Hi ARM-Support,
I compared the performance of plain C code and C code with NEON intrinsics on my RaspberryPi 4 and was surprised that the plain C code is slightly faster. The code is in both cases some XOR operations (200 bytes in the plain C, 400 bytes in the NEON C code). By looking at the assembler code generated by GCC my impression was, that the NEON code should be a little bit faster, as it has fewer instructions.
The measurements were performed by using the CNTPCT_EL0, Counter-timer Physical Count register.

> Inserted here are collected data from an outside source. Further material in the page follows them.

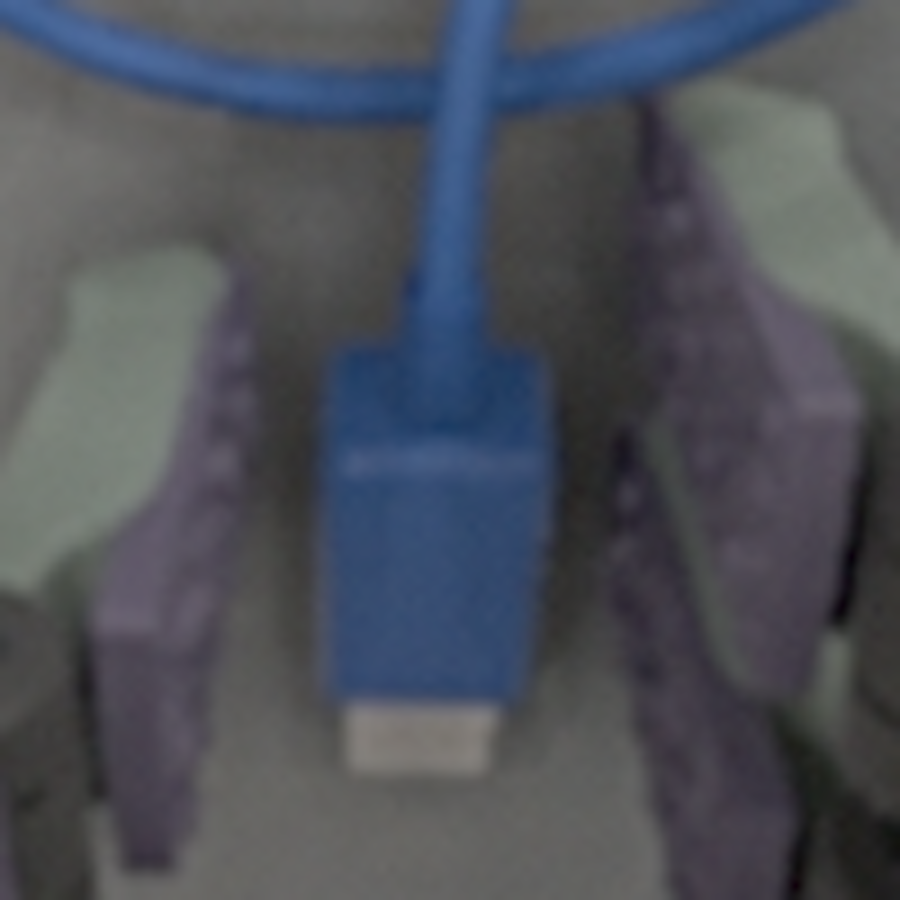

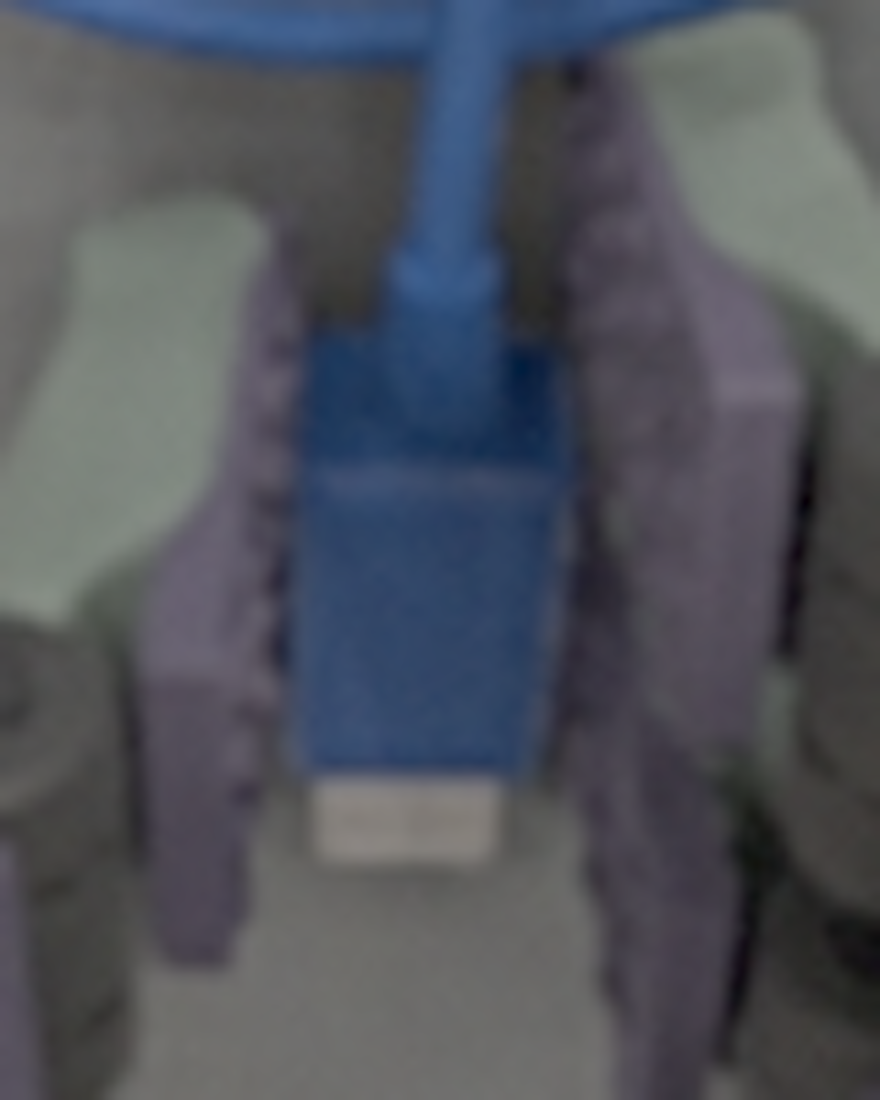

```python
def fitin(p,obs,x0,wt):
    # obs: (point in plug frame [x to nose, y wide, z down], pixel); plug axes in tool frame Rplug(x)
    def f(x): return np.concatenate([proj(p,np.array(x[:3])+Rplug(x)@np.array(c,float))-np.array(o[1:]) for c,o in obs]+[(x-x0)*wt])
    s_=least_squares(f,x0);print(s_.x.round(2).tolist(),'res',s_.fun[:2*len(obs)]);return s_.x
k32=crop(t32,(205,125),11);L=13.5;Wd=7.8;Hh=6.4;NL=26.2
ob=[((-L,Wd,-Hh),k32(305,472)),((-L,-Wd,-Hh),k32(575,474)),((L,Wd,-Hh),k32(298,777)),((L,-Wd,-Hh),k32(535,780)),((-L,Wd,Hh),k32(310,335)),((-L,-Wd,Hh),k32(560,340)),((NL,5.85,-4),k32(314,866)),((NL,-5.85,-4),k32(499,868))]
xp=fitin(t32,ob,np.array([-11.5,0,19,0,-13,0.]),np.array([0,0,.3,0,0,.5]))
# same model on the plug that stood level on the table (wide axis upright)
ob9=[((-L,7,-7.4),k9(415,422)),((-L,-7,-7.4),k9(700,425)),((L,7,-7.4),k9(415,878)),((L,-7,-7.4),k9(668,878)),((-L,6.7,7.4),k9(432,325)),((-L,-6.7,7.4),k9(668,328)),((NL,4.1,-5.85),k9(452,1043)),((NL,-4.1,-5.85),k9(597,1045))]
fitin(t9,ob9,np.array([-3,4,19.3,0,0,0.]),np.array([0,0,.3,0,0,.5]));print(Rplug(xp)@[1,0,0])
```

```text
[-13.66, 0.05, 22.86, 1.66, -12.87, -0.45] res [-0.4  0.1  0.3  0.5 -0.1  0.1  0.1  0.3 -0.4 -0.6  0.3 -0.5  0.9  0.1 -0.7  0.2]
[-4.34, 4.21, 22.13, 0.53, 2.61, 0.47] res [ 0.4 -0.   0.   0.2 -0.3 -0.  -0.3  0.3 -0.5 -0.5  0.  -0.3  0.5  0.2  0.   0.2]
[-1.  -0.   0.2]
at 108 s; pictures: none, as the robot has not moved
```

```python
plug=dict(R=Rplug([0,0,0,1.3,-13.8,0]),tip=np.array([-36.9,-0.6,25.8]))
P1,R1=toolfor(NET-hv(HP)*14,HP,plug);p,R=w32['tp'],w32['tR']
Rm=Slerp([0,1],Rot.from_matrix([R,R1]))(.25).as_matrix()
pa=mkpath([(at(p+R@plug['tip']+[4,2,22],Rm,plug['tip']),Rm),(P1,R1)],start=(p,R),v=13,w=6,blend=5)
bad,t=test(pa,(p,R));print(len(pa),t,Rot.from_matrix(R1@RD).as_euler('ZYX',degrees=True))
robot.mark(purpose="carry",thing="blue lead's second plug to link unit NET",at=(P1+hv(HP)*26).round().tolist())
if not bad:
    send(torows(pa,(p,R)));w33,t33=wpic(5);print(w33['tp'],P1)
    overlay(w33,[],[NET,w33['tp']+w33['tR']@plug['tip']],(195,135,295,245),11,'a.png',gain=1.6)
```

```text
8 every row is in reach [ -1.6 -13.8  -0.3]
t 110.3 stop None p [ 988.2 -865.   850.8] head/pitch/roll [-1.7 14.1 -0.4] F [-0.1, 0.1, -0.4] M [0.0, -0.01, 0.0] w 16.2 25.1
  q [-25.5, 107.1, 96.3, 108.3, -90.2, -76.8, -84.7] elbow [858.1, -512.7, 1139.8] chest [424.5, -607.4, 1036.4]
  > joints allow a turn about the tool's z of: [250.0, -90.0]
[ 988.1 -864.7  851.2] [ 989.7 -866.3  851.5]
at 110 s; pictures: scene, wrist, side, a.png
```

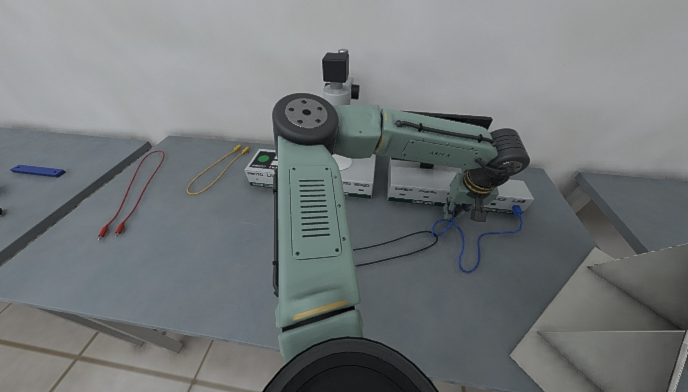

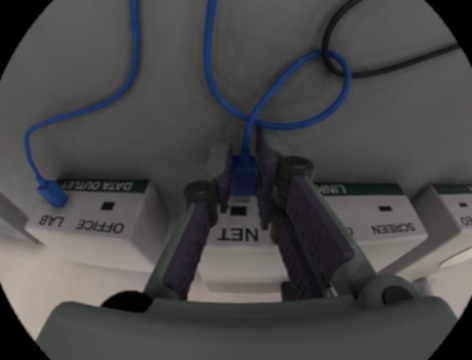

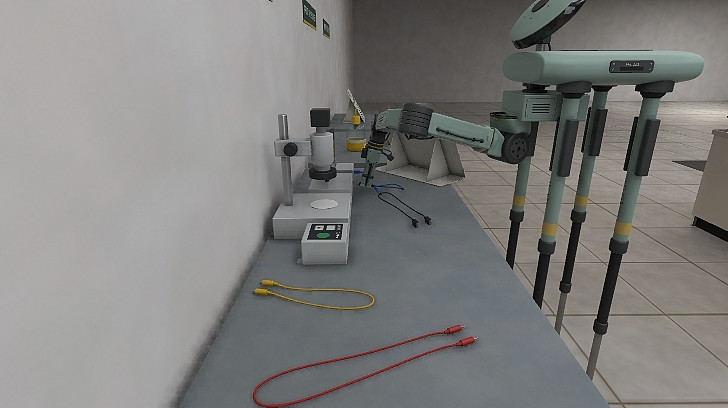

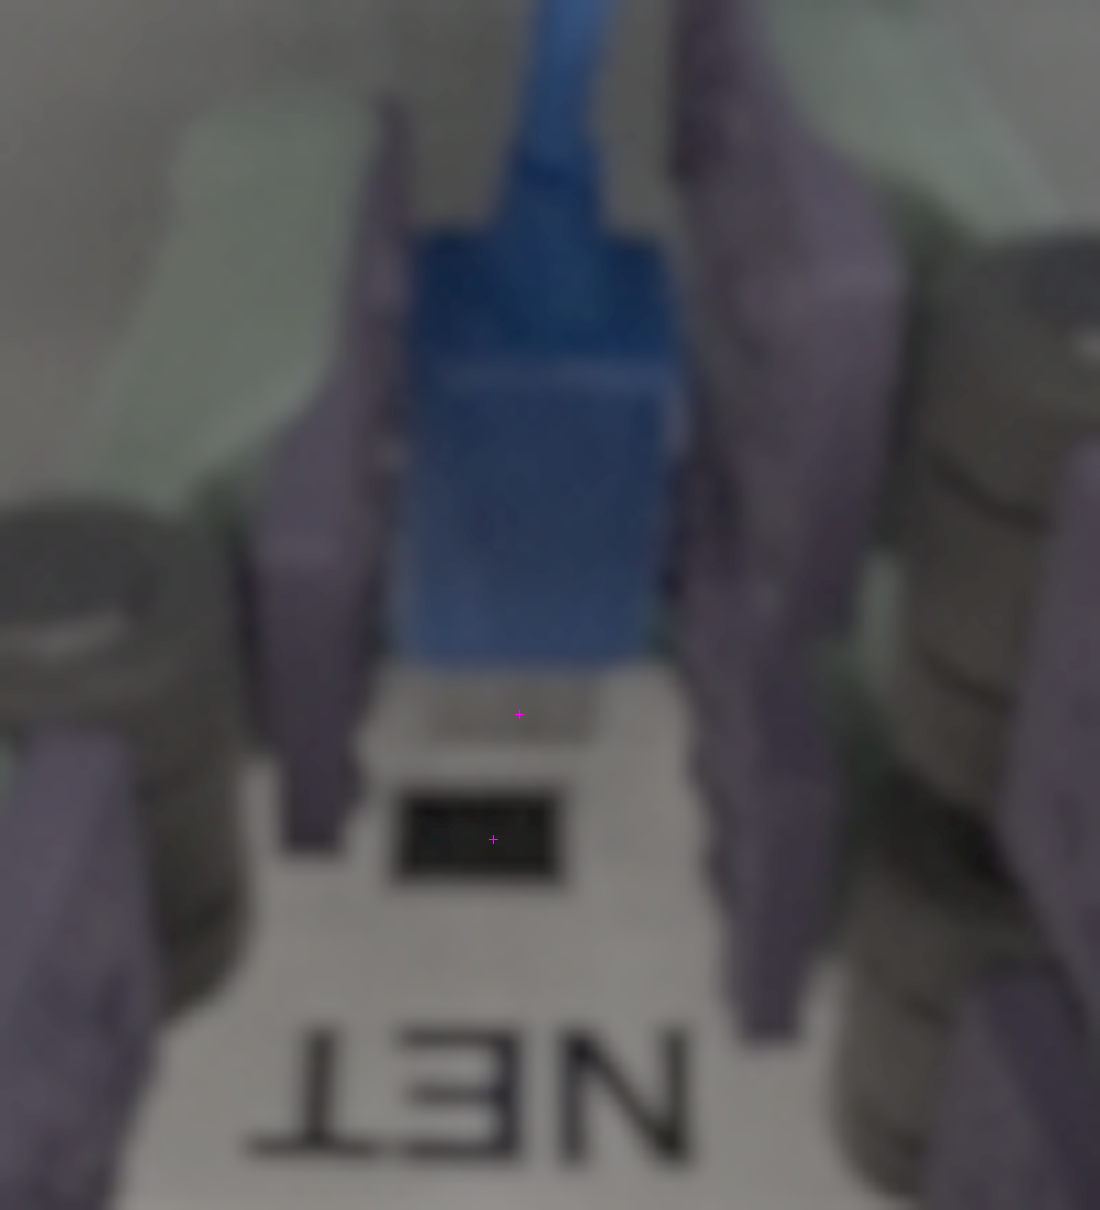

Do you have an idea why the NEON C code is slightly slower compared to pure C and is there somewhere documented how many clock cycles the instructions need if NEON registers are used?
NEON code:
ldp q0, q7, [x0] ldp q6, q5, [x0, #32] ldp q16, q4, [x0, #64] ldp q3, q2, [x0, #96] ldr q1, [x0, #128] eor v4.16b, v4.16b, v0.16b eor v1.16b, v1.16b, v5.16b eor v3.16b, v3.16b, v7.16b eor v2.16b, v2.16b, v6.16b ldp q0, q7, [x0, #144] ldp q6, q5, [x0, #176] eor v0.16b, v0.16b, v16.16b eor v4.16b, v4.16b, v7.16b ldp q16, q7, [x0, #208] eor v3.16b, v3.16b, v6.16b eor v2.16b, v2.16b, v5.16b ldp q6, q5, [x0, #240] eor v1.16b, v1.16b, v16.16b eor v0.16b, v0.16b, v7.16b ldp q16, q7, [x0, #272] eor v4.16b, v4.16b, v6.16b eor v3.16b, v3.16b, v5.16b ldp q6, q5, [x0, #304] eor v2.16b, v2.16b, v16.16b eor v1.16b, v1.16b, v7.16b ldp q16, q7, [x0, #336] eor v4.16b, v4.16b, v5.16b eor v0.16b, v0.16b, v6.16b ldp q6, q5, [x0, #368] eor v3.16b, v3.16b, v16.16b eor v2.16b, v2.16b, v7.16b eor v1.16b, v1.16b, v6.16b eor v0.16b, v0.16b, v5.16b stp q4, q3, [x0] stp q2, q1, [x0, #32] str q0, [x0, #64] ret nop nop nop
C Code:
ldp x5, x4, [x0] ldp x1, x6, [x0, #32] ldp x7, x8, [x0, #48] eor x5, x5, x6 ldp x3, x2, [x0, #16] eor x4, x4, x7 ldp x6, x7, [x0, #64] eor x3, x3, x8 ldp x11, x13, [x0, #120] eor x2, x2, x6 eor x1, x1, x7 ldr x6, [x0, #88] ldr x9, [x0, #96] ldr x12, [x0, #136] eor x6, x6, x13 ldr x10, [x0, #80] eor x4, x4, x6 ldr x6, [x0, #160] eor x9, x9, x12 eor x3, x3, x9 ldr x9, [x0, #168] eor x10, x10, x11 eor x5, x5, x10 ldr x8, [x0, #104] ldp x11, x10, [x0, #144] eor x5, x6, x5 eor x4, x4, x9 ldr x7, [x0, #112] eor x8, x8, x11 stp x5, x4, [x0] eor x2, x2, x8 ldr x8, [x0, #176] eor x7, x7, x10 ldr x6, [x0, #184] eor x1, x1, x7 ldr x5, [x0, #192] eor x3, x3, x8 eor x2, x2, x6 eor x1, x1, x5 stp x3, x2, [x0, #16] str x1, [x0, #32] ret nop nop
Best regards
No, as I wrote in the question at the top: the plain C code operates over 200 bytes and the NEON C code over 400 bytes. But the snippet presented here is only a part of a bigger algorithm and in the end the NEON C code is around 6% slower compared to plain C code. I just wanted to know the timing/latency behavior of the NEON instructions in order to understand where the slowdown could come from. vstehle kindly provided this information.